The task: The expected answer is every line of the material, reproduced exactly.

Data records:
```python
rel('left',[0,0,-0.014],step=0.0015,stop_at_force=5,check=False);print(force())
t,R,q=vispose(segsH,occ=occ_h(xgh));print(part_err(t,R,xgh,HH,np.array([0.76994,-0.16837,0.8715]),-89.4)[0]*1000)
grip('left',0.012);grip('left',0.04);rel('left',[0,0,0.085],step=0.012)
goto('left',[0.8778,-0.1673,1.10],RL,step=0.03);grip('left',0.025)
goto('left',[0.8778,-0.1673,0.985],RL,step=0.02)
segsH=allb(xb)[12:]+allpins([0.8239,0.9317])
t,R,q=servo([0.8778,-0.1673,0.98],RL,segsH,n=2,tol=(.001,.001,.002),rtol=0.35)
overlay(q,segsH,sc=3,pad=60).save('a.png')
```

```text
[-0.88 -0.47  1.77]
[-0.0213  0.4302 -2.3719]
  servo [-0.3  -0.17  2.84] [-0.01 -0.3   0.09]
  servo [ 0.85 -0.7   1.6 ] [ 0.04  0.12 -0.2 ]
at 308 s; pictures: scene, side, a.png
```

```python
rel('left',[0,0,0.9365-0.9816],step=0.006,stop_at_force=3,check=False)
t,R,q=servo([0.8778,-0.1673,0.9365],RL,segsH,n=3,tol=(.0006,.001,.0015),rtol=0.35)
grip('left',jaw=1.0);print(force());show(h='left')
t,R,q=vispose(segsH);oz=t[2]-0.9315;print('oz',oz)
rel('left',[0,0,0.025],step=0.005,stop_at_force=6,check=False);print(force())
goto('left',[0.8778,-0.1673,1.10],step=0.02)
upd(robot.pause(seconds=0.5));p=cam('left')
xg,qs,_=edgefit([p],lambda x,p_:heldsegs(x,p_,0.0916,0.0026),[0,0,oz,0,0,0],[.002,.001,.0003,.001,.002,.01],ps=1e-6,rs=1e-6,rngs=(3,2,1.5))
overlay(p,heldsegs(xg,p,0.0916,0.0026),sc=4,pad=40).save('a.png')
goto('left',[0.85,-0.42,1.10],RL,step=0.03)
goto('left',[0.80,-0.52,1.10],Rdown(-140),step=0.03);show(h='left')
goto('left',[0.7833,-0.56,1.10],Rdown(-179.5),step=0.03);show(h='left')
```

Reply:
```python
rel('left',[0,0,-0.014],step=0.0015,stop_at_force=5,check=False);print(force())
t,R,q=vispose(segsH,occ=occ_h(xgh));print(part_err(t,R,xgh,HH,np.array([0.76994,-0.16837,0.8715]),-89.4)[0]*1000)
grip('left',0.012);grip('left',0.04);rel('left',[0,0,0.085],step=0.012)
goto('left',[0.8778,-0.1673,1.10],RL,step=0.03);grip('left',0.025)
goto('left',[0.8778,-0.1673,0.985],RL,step=0.02)
segsH=allb(xb)[12:]+allpins([0.8239,0.9317])
t,R,q=servo([0.8778,-0.1673,0.98],RL,segsH,n=2,tol=(.001,.001,.002),rtol=0.35)
overlay(q,segsH,sc=3,pad=60).save('a.png')
```

```text
[-0.88 -0.47  1.77]
[-0.0213  0.4302 -2.3719]
  servo [-0.3  -0.17  2.84] [-0.01 -0.3   0.09]
  servo [ 0.85 -0.7   1.6 ] [ 0.04  0.12 -0.2 ]
at 308 s; pictures: scene, side, a.png
```

```python
rel('left',[0,0,0.9365-0.9816],step=0.006,stop_at_force=3,check=False)
t,R,q=servo([0.8778,-0.1673,0.9365],RL,segsH,n=3,tol=(.0006,.001,.0015),rtol=0.35)
grip('left',jaw=1.0);print(force());show(h='left')
t,R,q=vispose(segsH);oz=t[2]-0.9315;print('oz',oz)
rel('left',[0,0,0.025],step=0.005,stop_at_force=6,check=False);print(force())
goto('left',[0.8778,-0.1673,1.10],step=0.02)
upd(robot.pause(seconds=0.5));p=cam('left')
xg,qs,_=edgefit([p],lambda x,p_:heldsegs(x,p_,0.0916,0.0026),[0,0,oz,0,0,0],[.002,.001,.0003,.001,.002,.01],ps=1e-6,rs=1e-6,rngs=(3,2,1.5))
overlay(p,heldsegs(xg,p,0.0916,0.0026),sc=4,pad=40).save('a.png')
goto('left',[0.85,-0.42,1.10],RL,step=0.03)
goto('left',[0.80,-0.52,1.10],Rdown(-140),step=0.03);show(h='left')
goto('left',[0.7833,-0.56,1.10],Rdown(-179.5),step=0.03);show(h='left')
```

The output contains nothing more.